A nível repressivo, são de destacar o aprofundamento da cooperação entre as entidades com funções de controlo da gestão pública, uma gestão mais eficaz e eficiente dos procedimentos criminais, incluindo nos mecanismos de reporte e denúncia, e também de uma maior efectividade da cooperação internacional.

Mas por muito boas que sejam as medidas – e ainda importa saber como serão concretizadas no plano normativo –, se os cidadãos não se envolverem nesta questão que a todos interessa, o mais provável será que nos próximos anos continuemos ao dia 9 de Dezembro a criticar a ineficácia das medidas existentes e a falta de vontade para resolver o problema.
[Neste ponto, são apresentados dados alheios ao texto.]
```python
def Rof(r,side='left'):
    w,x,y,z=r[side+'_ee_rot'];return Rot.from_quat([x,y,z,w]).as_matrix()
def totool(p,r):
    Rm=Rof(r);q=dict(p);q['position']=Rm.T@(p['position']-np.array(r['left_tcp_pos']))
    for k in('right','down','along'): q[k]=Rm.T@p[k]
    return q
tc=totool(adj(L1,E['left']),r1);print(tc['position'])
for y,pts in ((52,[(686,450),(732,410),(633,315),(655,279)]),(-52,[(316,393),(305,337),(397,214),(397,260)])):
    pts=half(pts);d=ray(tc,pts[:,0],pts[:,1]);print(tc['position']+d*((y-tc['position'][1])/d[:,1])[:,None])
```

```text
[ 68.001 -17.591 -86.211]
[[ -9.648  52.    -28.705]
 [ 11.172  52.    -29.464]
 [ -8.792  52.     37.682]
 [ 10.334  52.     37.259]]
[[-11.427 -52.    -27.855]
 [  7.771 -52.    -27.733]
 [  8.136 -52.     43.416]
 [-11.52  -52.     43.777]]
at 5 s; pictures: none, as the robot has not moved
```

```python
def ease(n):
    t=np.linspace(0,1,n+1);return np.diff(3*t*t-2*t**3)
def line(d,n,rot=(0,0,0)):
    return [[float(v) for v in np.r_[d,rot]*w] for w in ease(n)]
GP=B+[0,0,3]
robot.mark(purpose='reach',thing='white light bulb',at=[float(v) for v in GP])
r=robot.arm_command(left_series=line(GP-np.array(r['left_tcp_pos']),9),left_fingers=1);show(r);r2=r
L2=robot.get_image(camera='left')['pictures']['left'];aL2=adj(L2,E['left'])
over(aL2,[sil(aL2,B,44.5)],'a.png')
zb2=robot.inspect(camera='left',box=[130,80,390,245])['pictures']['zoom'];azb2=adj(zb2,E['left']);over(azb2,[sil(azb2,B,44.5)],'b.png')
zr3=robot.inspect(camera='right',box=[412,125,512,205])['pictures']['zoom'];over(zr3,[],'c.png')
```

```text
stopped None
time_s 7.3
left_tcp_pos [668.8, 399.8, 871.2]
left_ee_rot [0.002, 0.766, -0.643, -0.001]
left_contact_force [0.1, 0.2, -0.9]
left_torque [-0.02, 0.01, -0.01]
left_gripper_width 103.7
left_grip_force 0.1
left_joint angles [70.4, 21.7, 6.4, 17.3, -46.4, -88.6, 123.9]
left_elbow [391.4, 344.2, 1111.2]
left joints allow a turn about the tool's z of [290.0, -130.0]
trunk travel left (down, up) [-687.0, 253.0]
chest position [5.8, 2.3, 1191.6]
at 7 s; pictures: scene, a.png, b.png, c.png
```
Claro que as medidas, que nunca serão perfeitas, devem ser realistas e ajustadas à realidade do problema (daí a importância dos estudos tendentes ao seu conhecimento) e as instâncias com funções de controlo (preventivo e repressivo) devem dispor dos meios (humanos, formativos e técnicos) adequado às missões que lhes sejam confiadas. Mas o envolvimento dos cidadãos é fundamental.
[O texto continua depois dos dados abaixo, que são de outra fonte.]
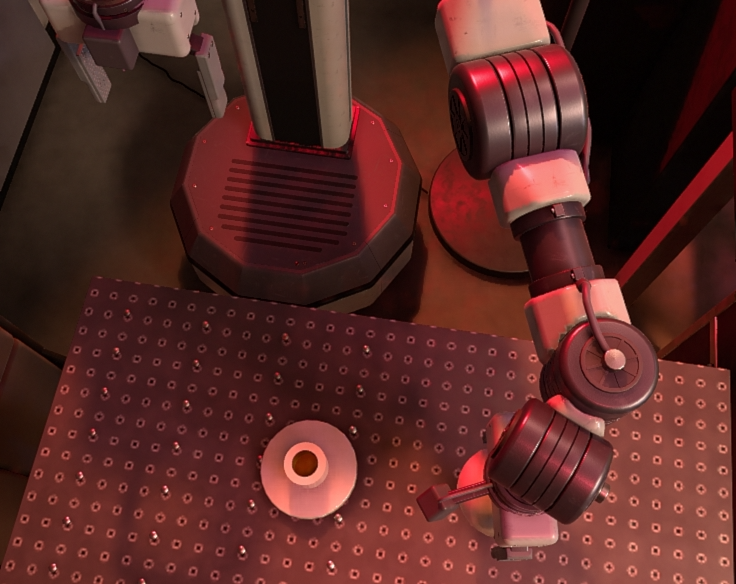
E o que se espera dos cidadãos?

O que se espera afinal de cada um de nós é muito simples e pode resumir-se em três ideias fundamentais:

  • Sermos exemplos cada vez melhores de responsabilidade e de integridade;
  • Exigirmos responsavelmente dos outros esses mesmos índices de integridade e não compactuar com situações obscuras ou menos claras neste plano;
  • Denunciarmos às instâncias competentes as situações de que tenhamos conhecimento relativamente a ocorrências de menor ética e integridade praticadas por terceiros 

A finalizar, ocorre-me aquela estória em que alguém prefere um relógio que não funcione a um que esteja atrasado, com o argumento de que, por estar parado, oferece ao menos a certeza de marcar as horas correctamente em dois momentos do dia.

Eu, por mim, não quereria nenhum dos dois.

Votos de um Feliz Natal e que 2021 seja para todos um ano melhor do que o que agora terminamos!